Я молчала, горестно глядя на него и прикрыв рот бахромой черной шали. Он подошел к окну, по стеклу которого, стуча и жужжа, кубарем поднималась муха и опять съезжала; потом он потрогал корешки книг на полке. Как большинство людей, мало читающих, он питал пристрастие к словарям и теперь вытащил толстозадый том с одуванчиком и девицей в рыжих локонах на обложке. “Прекрасная штука”, — сказал он, втиснул слона обратно и вдруг громко зарыдал. Я усадила его рядом с собой, он покачнулся, рыдая все пуще, и уткнулся лицом в мои колени. Легкими пальцами я касалась его горячей наждачной головы и розового крепкого затылка, который мне так нравится в мужчинах. Понемножку его рыдания утихли.
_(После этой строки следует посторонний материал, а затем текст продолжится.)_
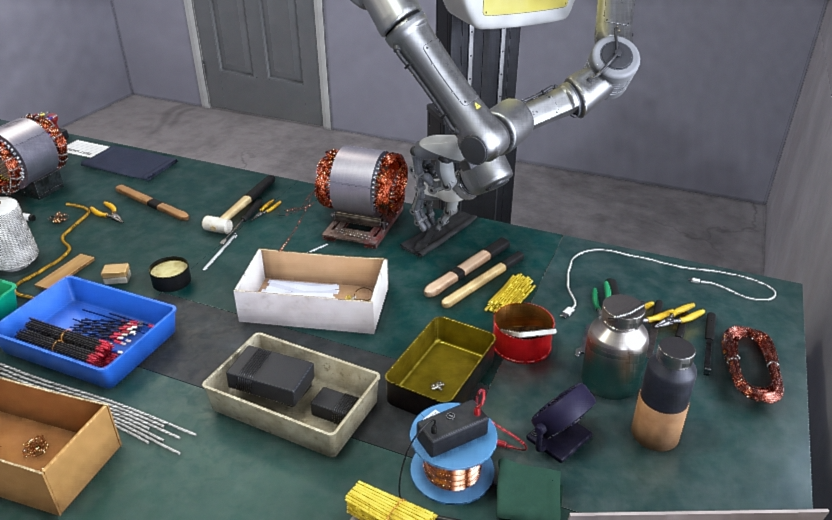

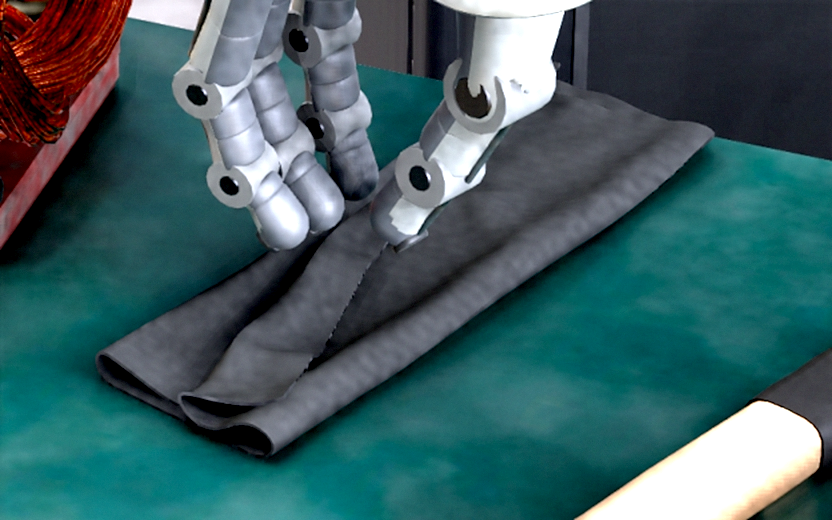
Он мягко укусил меня сквозь платье и выпрямился. “Знаете что, — сказал он, звучно шлепнув в большие полые ладони (у меня был волжский дядюшка, который так показывал, как коровы кладут пироги), — пойдемте ко мне, голубушка. Я оставаться один не в силах. Мы вот вместе поужинаем, водочки трахнем, затем в кино, а?”

Я не могла не согласиться, хотя знала, что буду об этом жалеть. Отменяя по телефону дело, я видела себя в зеркале и себе самой казалась монашкой со строгим восковым лицом, но через минуту, пудрясь и надевая шляпу, я как бы окунулась в свои огромные, черные, опытные глаза, и в них был блеск отнюдь не монашеский, — даже сквозь вуалетку они горели, ух, как горели. По дороге, в трамвае Павел Романович стал чужим, угрюмым, я рассказывала ему про колину службу, а у него шнырял взгляд, он явно не слушал. Приехали. В трех небольших комнатах, которые он со своей Леночкой занимал, господствовал невероятный беспорядок, точно самые вещи, его и ее, передрались между собой. Чтобы развлечь Павла Романовича, я стала изображать субретку, надела всеми забытый в углу кухни передничек, внесла успокоение в ряды мебели, чистенько накрыла на стол, так что Павел Романович наконец опять шлепнул в ладони и решил сварить борщ, он очень гордился своими поварскими способностями.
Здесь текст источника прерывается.